The Past and Future of Detached Double White Dwarfs with Helium Donors

TL;DR

This paper develops a modeling method for the evolution of detached double white dwarf binaries with helium donors, emphasizing the role of hydrogen fusion and CNO flashes in their evolution and potential to predict system conditions.

Contribution

It introduces a combined stellar and orbital evolution model that accounts for hydrogen fusion and CNO flashes, improving understanding of DWD systems' evolutionary history.

Findings

Hydrogen fusion significantly influences donor evolution.

CNO flashes affect the ability to constrain evolutionary history.
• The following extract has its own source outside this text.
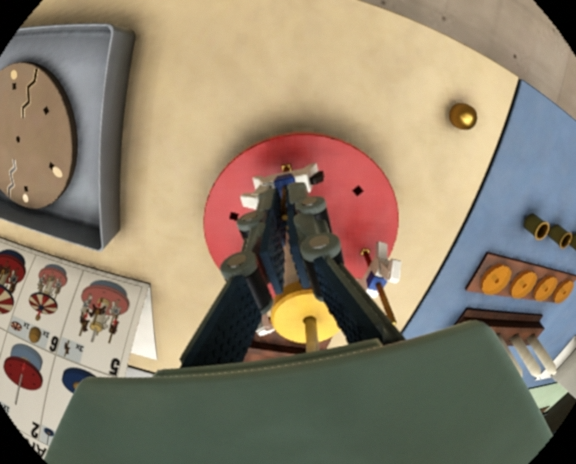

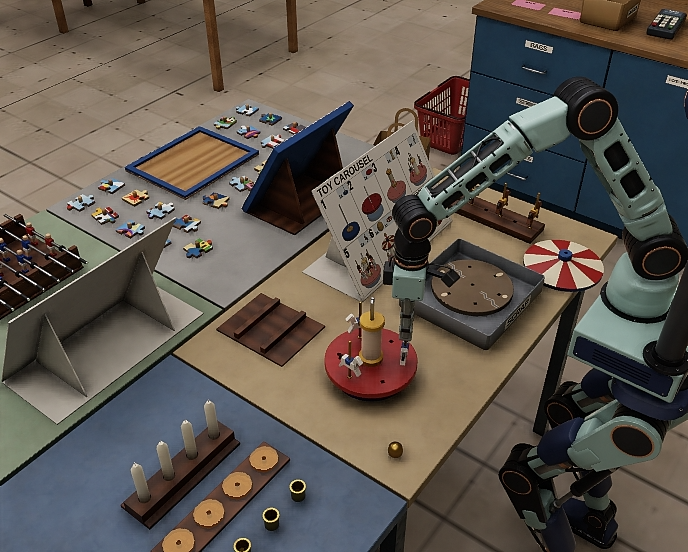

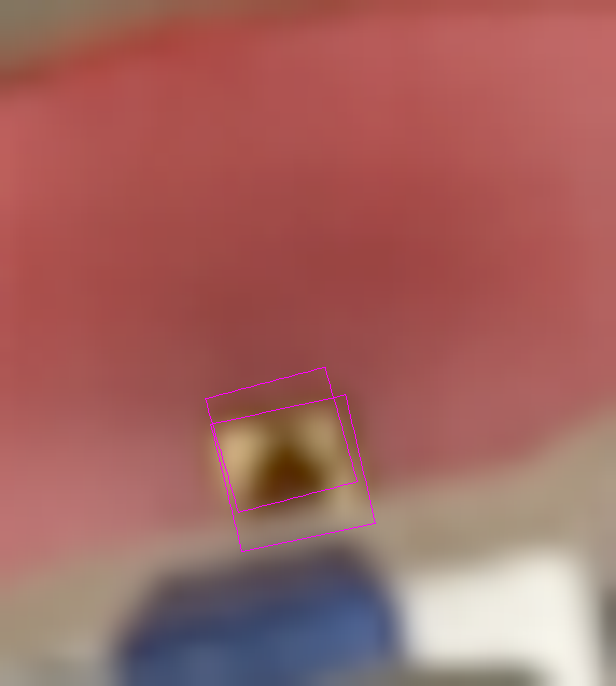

Models can predict conditions at reattachment for various donor masses.

Abstract

We present a method for modeling the evolution of detached double white dwarf (DWD) binaries hosting helium donors from the end of the common envelope (CE) phase to the onset of Roche Lobe overflow (RLOF). This is achieved by combining detailed stellar evolution calculations of extremely low mass (ELM) helium WDs possessing hydrogen envelopes with the the orbital shrinking of the binary driven by gravitational radiation. We show that the consideration of hydrogen fusion in these systems is crucial, as a significant fraction ($\approx$50%) of future donors are expected to still be burning when mass transfer commences. We apply our method to two detached eclipsing DWD systems, SDSS J0651+2844 and NLTT-11748, in order to demonstrate the effect that carbon-nitrogen-oxygen (CNO) flashes have on constraining the evolutionary history of such systems. We find that when CNO flashes are absent on the low mass WD ($M_{2}$ < $0.18 M_{\odot}$), such as in NLTT-11748, we are able to self consistently solve for the donor conditions at CE detachment given a reliable cooling age from the massive WD companion. When CNO flashes occur (0.18 $M_{\odot}$ < $M_{2}$ < 0.36 $M_{\odot}$), such as in SDSS J0651+2844, the evolutionary history is eradicated and we are unable to comment on the detachment conditions. We find that for any donor mass our models are able to predict the conditions at reattachment and comment on the stabilizing effects of hydrogen envelopes. This method can be applied to a population of detached DWDs with measured donor radii and masses.